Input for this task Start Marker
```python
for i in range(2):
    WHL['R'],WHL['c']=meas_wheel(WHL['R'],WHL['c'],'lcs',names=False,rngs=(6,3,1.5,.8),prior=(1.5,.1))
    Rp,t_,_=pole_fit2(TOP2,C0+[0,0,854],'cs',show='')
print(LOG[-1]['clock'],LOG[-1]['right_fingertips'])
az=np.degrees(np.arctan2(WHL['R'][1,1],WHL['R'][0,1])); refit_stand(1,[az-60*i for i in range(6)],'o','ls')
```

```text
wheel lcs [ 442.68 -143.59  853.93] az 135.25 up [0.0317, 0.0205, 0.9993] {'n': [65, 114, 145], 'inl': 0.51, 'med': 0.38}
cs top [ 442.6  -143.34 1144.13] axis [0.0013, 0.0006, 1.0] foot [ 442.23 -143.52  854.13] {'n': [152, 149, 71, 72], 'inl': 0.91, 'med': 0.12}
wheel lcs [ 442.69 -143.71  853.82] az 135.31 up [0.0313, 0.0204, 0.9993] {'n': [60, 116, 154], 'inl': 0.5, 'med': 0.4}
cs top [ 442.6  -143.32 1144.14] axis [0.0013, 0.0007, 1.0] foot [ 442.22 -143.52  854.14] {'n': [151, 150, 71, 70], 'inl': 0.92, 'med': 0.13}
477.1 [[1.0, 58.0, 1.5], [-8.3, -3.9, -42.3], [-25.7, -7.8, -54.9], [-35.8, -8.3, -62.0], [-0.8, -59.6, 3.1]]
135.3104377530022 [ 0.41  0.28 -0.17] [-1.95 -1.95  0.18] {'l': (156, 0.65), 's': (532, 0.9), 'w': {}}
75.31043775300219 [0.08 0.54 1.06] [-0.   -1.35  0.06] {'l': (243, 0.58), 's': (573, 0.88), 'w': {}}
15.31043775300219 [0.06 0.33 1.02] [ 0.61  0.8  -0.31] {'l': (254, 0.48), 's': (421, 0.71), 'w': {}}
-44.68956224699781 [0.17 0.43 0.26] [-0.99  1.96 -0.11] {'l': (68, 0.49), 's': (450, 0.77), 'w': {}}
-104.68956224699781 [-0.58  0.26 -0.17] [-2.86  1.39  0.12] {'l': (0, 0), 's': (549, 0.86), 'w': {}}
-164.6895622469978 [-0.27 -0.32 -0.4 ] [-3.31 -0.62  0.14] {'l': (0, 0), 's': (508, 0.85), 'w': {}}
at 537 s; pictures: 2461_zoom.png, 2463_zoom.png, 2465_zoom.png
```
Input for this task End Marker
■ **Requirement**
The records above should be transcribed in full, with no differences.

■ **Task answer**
```python
for i in range(2):
    WHL['R'],WHL['c']=meas_wheel(WHL['R'],WHL['c'],'lcs',names=False,rngs=(6,3,1.5,.8),prior=(1.5,.1))
    Rp,t_,_=pole_fit2(TOP2,C0+[0,0,854],'cs',show='')
print(LOG[-1]['clock'],LOG[-1]['right_fingertips'])
az=np.degrees(np.arctan2(WHL['R'][1,1],WHL['R'][0,1])); refit_stand(1,[az-60*i for i in range(6)],'o','ls')
```

```text
wheel lcs [ 442.68 -143.59  853.93] az 135.25 up [0.0317, 0.0205, 0.9993] {'n': [65, 114, 145], 'inl': 0.51, 'med': 0.38}
cs top [ 442.6  -143.34 1144.13] axis [0.0013, 0.0006, 1.0] foot [ 442.23 -143.52  854.13] {'n': [152, 149, 71, 72], 'inl': 0.91, 'med': 0.12}
wheel lcs [ 442.69 -143.71  853.82] az 135.31 up [0.0313, 0.0204, 0.9993] {'n': [60, 116, 154], 'inl': 0.5, 'med': 0.4}
cs top [ 442.6  -143.32 1144.14] axis [0.0013, 0.0007, 1.0] foot [ 442.22 -143.52  854.14] {'n': [151, 150, 71, 70], 'inl': 0.92, 'med': 0.13}
477.1 [[1.0, 58.0, 1.5], [-8.3, -3.9, -42.3], [-25.7, -7.8, -54.9], [-35.8, -8.3, -62.0], [-0.8, -59.6, 3.1]]
135.3104377530022 [ 0.41  0.28 -0.17] [-1.95 -1.95  0.18] {'l': (156, 0.65), 's': (532, 0.9), 'w': {}}
75.31043775300219 [0.08 0.54 1.06] [-0.   -1.35  0.06] {'l': (243, 0.58), 's': (573, 0.88), 'w': {}}
15.31043775300219 [0.06 0.33 1.02] [ 0.61  0.8  -0.31] {'l': (254, 0.48), 's': (421, 0.71), 'w': {}}
-44.68956224699781 [0.17 0.43 0.26] [-0.99  1.96 -0.11] {'l': (68, 0.49), 's': (450, 0.77), 'w': {}}
-104.68956224699781 [-0.58  0.26 -0.17] [-2.86  1.39  0.12] {'l': (0, 0), 's': (549, 0.86), 'w': {}}
-164.6895622469978 [-0.27 -0.32 -0.4 ] [-3.31 -0.62  0.14] {'l': (0, 0), 's': (508, 0.85), 'w': {}}
at 537 s; pictures: 2461_zoom.png, 2463_zoom.png, 2465_zoom.png
```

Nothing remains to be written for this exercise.